Siempre en el mismo territorio, muchos años después, unos y otros confluirían en la Unión Europea que, en 1972, la adoptó como himno del bloque en una versión sin texto, versión que arregló y dirigió Herbert von Karajan, el más célebre director europeo de su tiempo pero que, por todos los medios, siempre trató de ocultar o hacer olvidar que, en 1933, se había afiliado al partido Nacionalsocialista. En otro continente, el repulsivo sistema racista imperante en Rodesia, que de fraternal o humanitario no tenía nada, la transformó en su himno nacional.
En 1927, cuando se cumplía un centenario del fallecimiento de Beethoven, la Sinfonía Nº9 sonó como manifestación de hermandad tanto en Estados Unidos como en la Unión Soviética. Unos la consideraban democrática; los otros, revolucionaria. En 1989, cuando cayó el Muro de Berlín, Leonard Bernstein consideró oportuno ofrecerla y registrarla en la Schauspielhaus de la ciudad, con músicos de veinte países y hasta con un coro de niños, tomándose la licencia de cambiar el Freude original por Freiheit y así la alegría tornó en libertad.

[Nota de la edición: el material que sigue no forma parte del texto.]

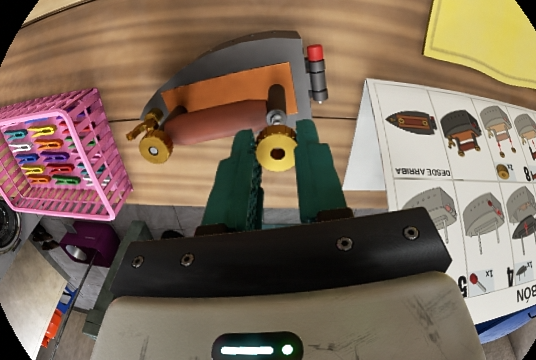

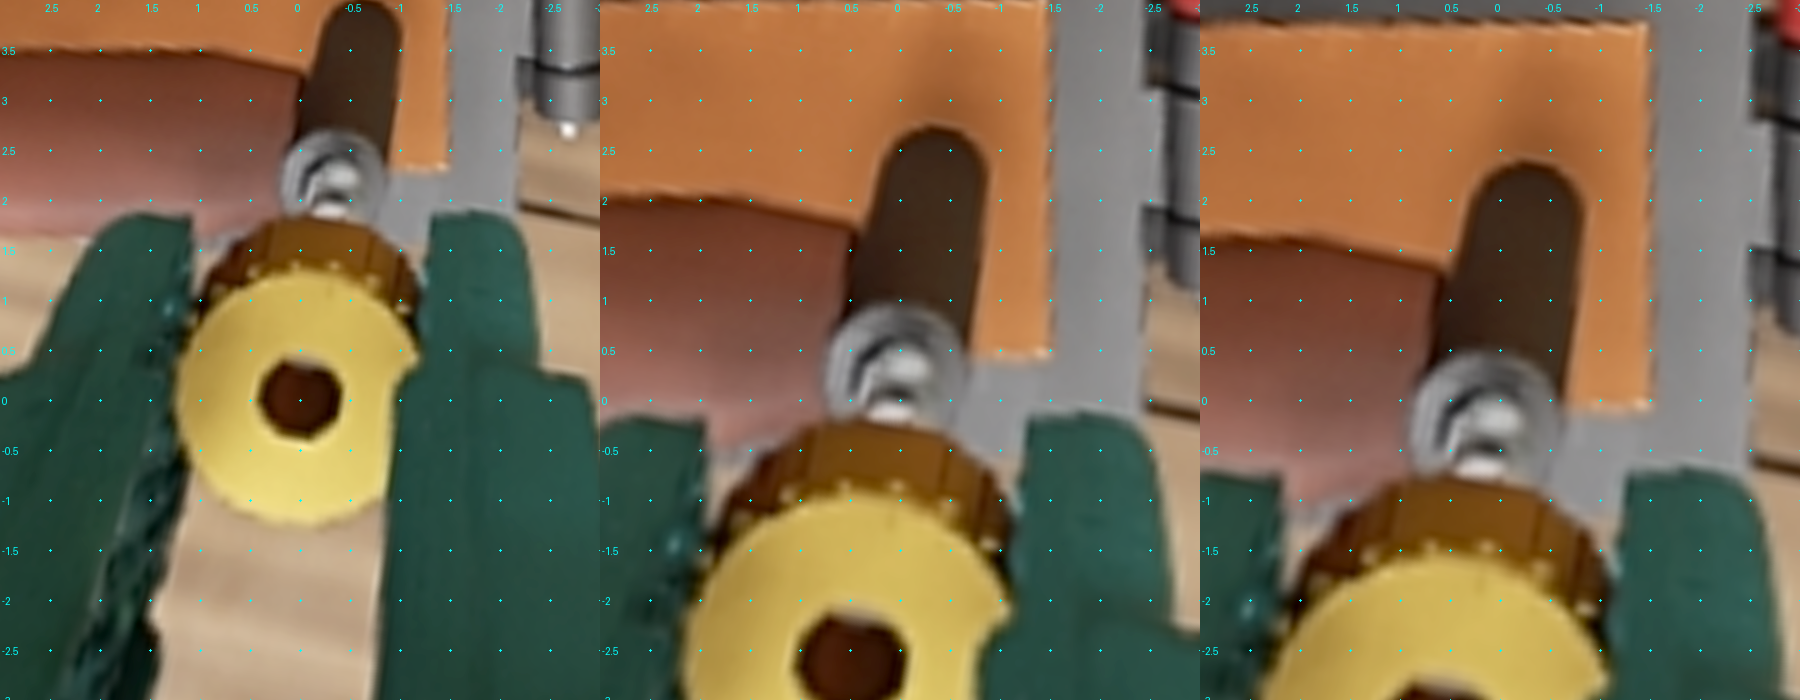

Pero la Novena, así, a secas, también sonó importante y central en otros espacios. Quienes leyeron La naranja mecánica, de Anthony Burgess (1962), recuerdan las perversiones sádicas de Alex, un fanático admirador de Beethoven que buscaba llegar al arte de su ídolo en cada una de las depravaciones que cometía. En la película homónima de Stanley Kubrick (1971), concretamente, la música que ilustra las degeneraciones es la de la Sinfonía Nº9.

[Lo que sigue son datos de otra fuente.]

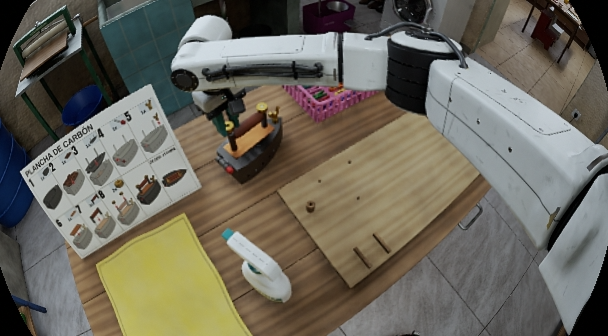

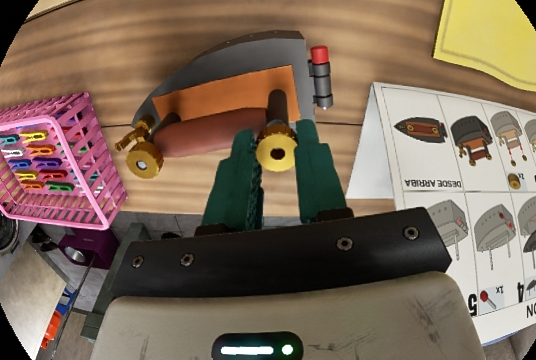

En Hombre mirando al sudeste, la maravillosa película de Eliseo Subiela (1986), Rantés, en sus delirios, dirige la gran sinfonía y mientras la música emerge victoriosa, las imágenes remiten a los internos del hospital siquiátrico donde él mismo está internado, en una escena de intensa alegría y felicidad.
En la novela Los pasos perdidos, de Alejo Carpentier (1953), el personaje central es un musicólogo que, en un momento conflictivo de su vida, abomina, en general, de la cultura occidental y europea, sensación que se manifiesta, intensa y desagradable, mientras escucha el no-comienzo de la Sinfonía Nº9. Muy lejos del arte musical, cinematográfico o literario, la Novena también aflora en otros ámbitos. Hace más de una década fue la música elegida, durante varias temporadas, para la apertura de las transmisiones televisivas de la Copa Libertadores de América.
Tal vez hoy ya menos emparentada a los ideales románticos de la fraternidad y más presente por sus maravillas sonoras y musicales, llega el día de recordar a Beethoven y de ver y escuchar su Sinfonía Nº9 en Re mayor, op.125, que así es como se llama esta obra extraordinaria, una de las grandes creaciones de la humanidad.